J. F., Inca
Mañana es el día D para el caso Caballistas. A partir de las 9.30 horas y durante toda la jornada, cuatro alcaldes, cinco ex alcaldes, una ex alcaldesa y actual diputada autonómica y dos regidores (uno de ellos en activo), todos del PP, además de dos funcionarios, se sentarán en el banquillo de los acusados en la sala de lo civil y lo penal del Tribunal Superior de Justicia de les Illes Balears (TSJB) para declarar en un macrojuicio inédito hasta la fecha en Mallorca por la cantidad de altos cargos municipales de un mismo partido imputados en la causa judicial por un presunto delito de falsedad documental.
La vista oral tratará de esclarecer un presunto entramado de corrupción para legalizar como sede social de una agrupación hípica una casa en suelo rústico, propiedad del ex alcalde de ses Salines, Sebastià Vidal. Éste consiguió en 2004 que una decena de homólogos y regidores de su mismo partido firmasen certificados que intentaban demostrar que la agrupación caballista de ses Salines había actuado en sus respectivos municipios, antes incluso de su creación formal.
El objetivo era convencer al Consell de Mallorca de que las construcciones ilegales de Vidal iban a ser destinadas como sede del club hípico y lograr así el interés general que legalizase lo que en realidad era una vivienda del alcalde saliner, tal y como constató la institución insular a mediados de 2006, cuando el caso ya había adquirido la condición de escándalo.
El macrojuicio que se inicia mañana y se prolongará, como máximo, hasta el jueves, ha levantado una expectación mediática muy importante, comparable a otros juicios históricos en la comunidad, como los casos Túnel de Sóller o el más reciente caso Voramar.
Once ayuntamientos
El caso Caballistas se diferencia del resto de procedimientos judiciales con protagonistas políticos por el número de ayuntamientos implicados, un total de once. Una quinta parte de los municipios de Mallorca verá durante esta semana cómo las personas que han sido (y todavía son, en algunos casos) sus máximos representantes municipales responden ante la Justicia por las presuntas irregularidades cometidas.
Lo que en un principio parecía un problema urbanístico exclusivo del ex alcalde saliner acabó salpicando a otros diez ayuntamientos mallorquines en un escándalo sin precedentes.
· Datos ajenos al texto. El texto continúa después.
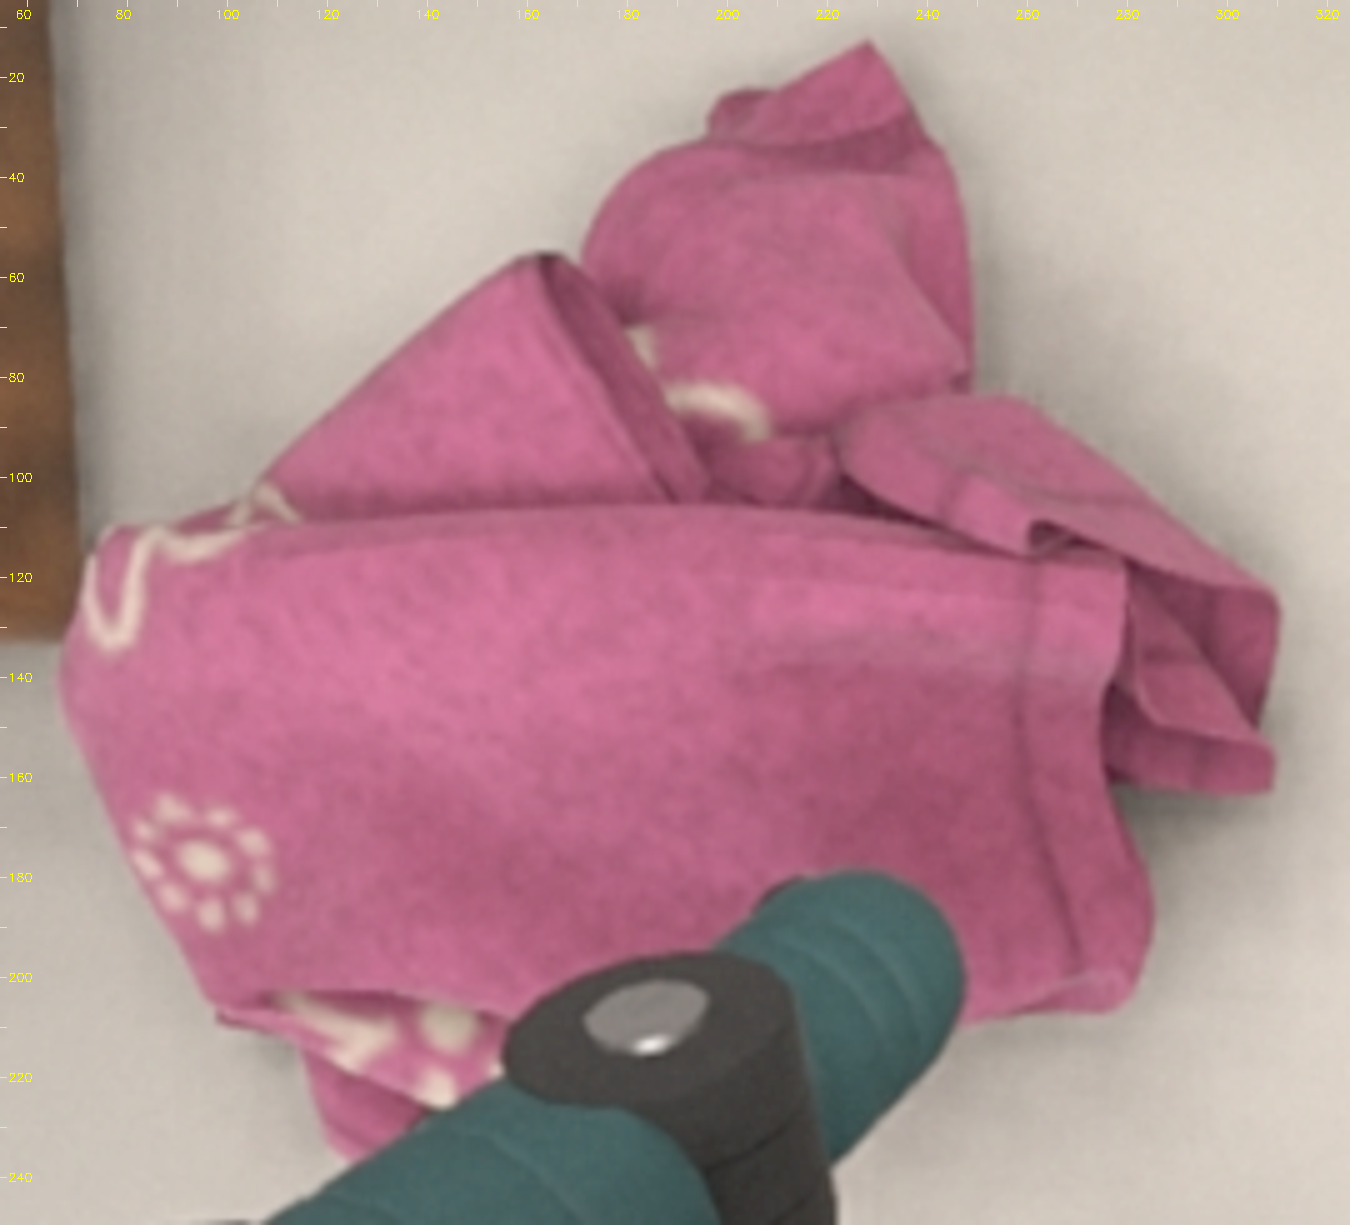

Según consta en el escrito de acusación del fiscal Anticorrupción Juan Carrau, Sebastià Vidal "convenció a otros diez alcaldes" para que realizaran documentos, que posteriormente añadiría al expediente de legalización de su vivienda, en los que se daba fe de que la agrupación de caballistas de ses Salines había actuado en sus pueblos desde 1995, cuando se constituyó legalmente en 2001.
Dos de ellos siguen en sus cargos
La mayoría de políticos que accedieron a firmar el documento eran alcaldes entonces, y todos han sido acusados: Andreu Prohens (Campos), Antoni del Olmo (Santa Margalida), Catalina Soler (Felanitx), Miquel Vidal (Santanyí), Joan Jaume (Lloret), Biel Matas (Montuïri), Joan Rotger (Selva) y Antoni Serra (sa Pobla). La ex alcaldesa de Felanitx es actualmente diputada autonómica.
Sólo los alcaldes de Santanyí, Selva y Montuïri siguen en sus cargos, aunque otro de los acusados, Joan Jaume, que era teniente de alcalde de Llucmajor cuando firmó el certificado en 2005, es desde el jueves pasado el futuro alcalde del municipio tras la dimisión de Lluc Tomàs después de su condena judicial. También se sentarán en el banquillo de los acusados los regidores Joan Rubert (Inca) y Joan Llabrés (sa Pobla). El celador de obras de ses Salines, Sebastián Escalas, y el secretario del ayuntamiento de Campos, Sebastià Portell, son los dos acusados restantes.
Sebastià Vidal es el ex alcalde que se enfrenta, según la petición del fiscal, a una condena mayor: seis años de cárcel por once presuntos delitos de falsedad documental y seis años de inhabilitación especial para cargo o función pública. El fiscal pide para el ex alcalde Andreu Prohens tres años de prisión, 20 meses de multa y cinco años de inhabilitación, mientras que los funcionarios Escalas y Portell se enfrentan a cuatro años de prisión.
Al resto de acusados el fiscal les imputa un presunto delito imprudente de falsedad en documento oficial, por lo que pide diez meses de multa de 20 euros diarios y nueve meses de suspensión para cargo público. Las acusaciones particulares por parte del PSOE y de un vecino de Manacor piden prisión para todos los acusados.